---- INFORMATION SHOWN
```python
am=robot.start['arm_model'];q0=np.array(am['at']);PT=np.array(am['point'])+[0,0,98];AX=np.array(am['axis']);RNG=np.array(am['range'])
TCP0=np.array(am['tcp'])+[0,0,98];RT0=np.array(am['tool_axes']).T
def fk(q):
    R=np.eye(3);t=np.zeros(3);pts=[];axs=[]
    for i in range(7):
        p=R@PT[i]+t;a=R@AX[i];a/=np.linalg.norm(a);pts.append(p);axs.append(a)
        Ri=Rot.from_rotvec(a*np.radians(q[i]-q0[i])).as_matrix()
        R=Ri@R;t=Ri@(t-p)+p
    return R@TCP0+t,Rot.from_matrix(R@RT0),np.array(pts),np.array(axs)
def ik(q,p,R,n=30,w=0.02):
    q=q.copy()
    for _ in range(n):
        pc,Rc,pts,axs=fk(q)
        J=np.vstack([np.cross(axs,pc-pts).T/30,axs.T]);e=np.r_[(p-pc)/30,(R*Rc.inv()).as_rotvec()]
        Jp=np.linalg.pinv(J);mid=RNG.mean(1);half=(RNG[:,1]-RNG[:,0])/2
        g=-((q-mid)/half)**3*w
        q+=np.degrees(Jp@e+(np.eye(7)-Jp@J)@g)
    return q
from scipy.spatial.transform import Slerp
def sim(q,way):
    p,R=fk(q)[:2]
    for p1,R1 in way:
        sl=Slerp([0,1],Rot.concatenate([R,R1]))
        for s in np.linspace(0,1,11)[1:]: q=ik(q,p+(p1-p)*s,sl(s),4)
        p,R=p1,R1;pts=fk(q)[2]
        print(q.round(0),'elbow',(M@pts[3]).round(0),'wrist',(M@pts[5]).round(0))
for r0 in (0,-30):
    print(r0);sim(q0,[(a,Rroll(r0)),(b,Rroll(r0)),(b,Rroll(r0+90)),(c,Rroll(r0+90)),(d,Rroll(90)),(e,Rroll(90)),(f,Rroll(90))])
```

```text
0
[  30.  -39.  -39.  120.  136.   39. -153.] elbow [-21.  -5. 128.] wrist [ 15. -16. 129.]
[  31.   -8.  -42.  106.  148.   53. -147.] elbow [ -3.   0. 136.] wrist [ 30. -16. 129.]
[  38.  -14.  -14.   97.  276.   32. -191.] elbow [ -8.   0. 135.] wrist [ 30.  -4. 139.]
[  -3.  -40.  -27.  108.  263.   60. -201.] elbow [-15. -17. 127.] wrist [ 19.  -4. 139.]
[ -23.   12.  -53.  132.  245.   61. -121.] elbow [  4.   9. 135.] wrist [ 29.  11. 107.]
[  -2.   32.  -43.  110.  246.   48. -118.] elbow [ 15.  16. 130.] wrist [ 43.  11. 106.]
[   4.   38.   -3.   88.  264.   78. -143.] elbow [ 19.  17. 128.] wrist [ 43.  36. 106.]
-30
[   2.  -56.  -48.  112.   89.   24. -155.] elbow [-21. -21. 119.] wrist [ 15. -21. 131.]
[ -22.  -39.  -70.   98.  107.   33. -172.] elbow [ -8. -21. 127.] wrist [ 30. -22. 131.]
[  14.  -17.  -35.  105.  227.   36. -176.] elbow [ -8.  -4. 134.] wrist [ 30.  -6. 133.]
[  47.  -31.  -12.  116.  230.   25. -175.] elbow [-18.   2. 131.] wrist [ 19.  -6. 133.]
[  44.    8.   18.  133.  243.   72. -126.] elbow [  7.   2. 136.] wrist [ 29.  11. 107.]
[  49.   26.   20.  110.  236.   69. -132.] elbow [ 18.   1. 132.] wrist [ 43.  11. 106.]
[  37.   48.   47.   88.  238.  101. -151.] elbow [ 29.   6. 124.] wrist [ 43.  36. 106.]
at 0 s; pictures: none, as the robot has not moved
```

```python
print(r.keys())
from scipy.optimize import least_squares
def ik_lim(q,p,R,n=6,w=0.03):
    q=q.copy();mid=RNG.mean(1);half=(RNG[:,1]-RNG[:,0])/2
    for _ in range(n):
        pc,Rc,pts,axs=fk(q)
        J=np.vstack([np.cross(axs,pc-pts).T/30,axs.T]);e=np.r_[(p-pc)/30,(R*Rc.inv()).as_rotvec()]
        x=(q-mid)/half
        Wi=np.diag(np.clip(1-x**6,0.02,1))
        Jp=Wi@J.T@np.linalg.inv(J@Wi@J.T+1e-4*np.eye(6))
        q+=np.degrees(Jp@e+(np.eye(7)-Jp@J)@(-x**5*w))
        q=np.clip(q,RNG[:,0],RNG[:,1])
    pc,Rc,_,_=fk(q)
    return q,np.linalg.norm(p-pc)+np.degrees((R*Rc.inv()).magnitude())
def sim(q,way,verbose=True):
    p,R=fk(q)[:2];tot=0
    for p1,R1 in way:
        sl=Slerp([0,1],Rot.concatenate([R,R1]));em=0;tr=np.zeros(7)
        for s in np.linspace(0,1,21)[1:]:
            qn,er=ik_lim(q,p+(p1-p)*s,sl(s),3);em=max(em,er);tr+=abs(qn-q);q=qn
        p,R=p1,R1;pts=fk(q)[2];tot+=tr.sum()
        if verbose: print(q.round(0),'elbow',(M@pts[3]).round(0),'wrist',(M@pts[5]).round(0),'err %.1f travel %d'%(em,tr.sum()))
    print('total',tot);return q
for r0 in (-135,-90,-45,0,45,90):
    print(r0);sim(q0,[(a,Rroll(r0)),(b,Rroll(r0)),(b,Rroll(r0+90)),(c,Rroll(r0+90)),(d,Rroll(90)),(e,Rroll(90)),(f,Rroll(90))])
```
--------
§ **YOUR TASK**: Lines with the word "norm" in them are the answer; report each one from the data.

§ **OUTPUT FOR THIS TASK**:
        p=R@PT[i]+t;a=R@AX[i];a/=np.linalg.norm(a);pts.append(p);axs.append(a)
    return q,np.linalg.norm(p-pc)+np.degrees((R*Rc.inv()).magnitude())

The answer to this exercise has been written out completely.